I have found this to be a great site giving invaluable help and advice and would like to ask if anyone can advise on my problem.

 

I will keep it as brief as I can.

 

I was employed for 6 years with a retailer who recently changed ownership. I was on a salary contract.

I left last December to become a full time carer.

 

In the summer of 2016 I had family problems and informed my employer I would be resigning.

They were initially supportive and my manager said I could work a reduced schedule while I sorted my problems out.

This was agreed for 3 months initially.

 

I told my manager I would need to inform housing benefits etc if I reduced my hours.

He told me I would be paid the same and not lose any money so I didn't change anything with my benefits.
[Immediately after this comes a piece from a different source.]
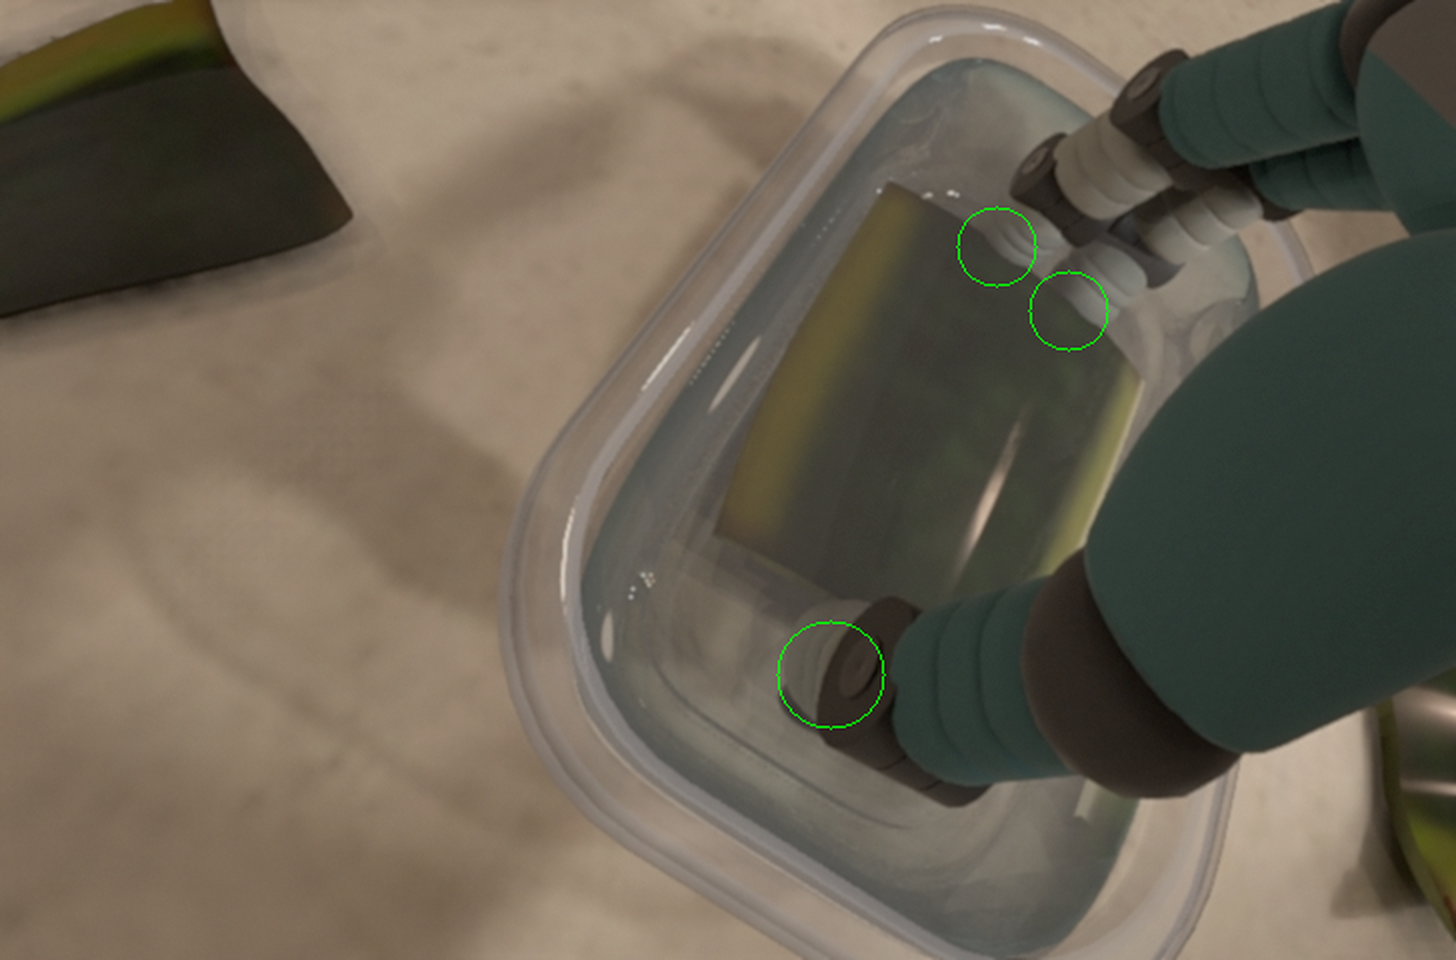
My employer continued to pay me my full salary.

This arrangement went on for 5 months in the end.

 

At the end of the 5 months I told them that I still had issues to deal with at home and again tendered my resignation.

Again they offered me a different choice,

stay on but at an hourly rate which I did for the next 2 months before finally resigning for good to become a full time carer.

 

The problem is that the company now say they overpaid me for those initial 5 months and the manager is saying he never said I would be entitled to full pay.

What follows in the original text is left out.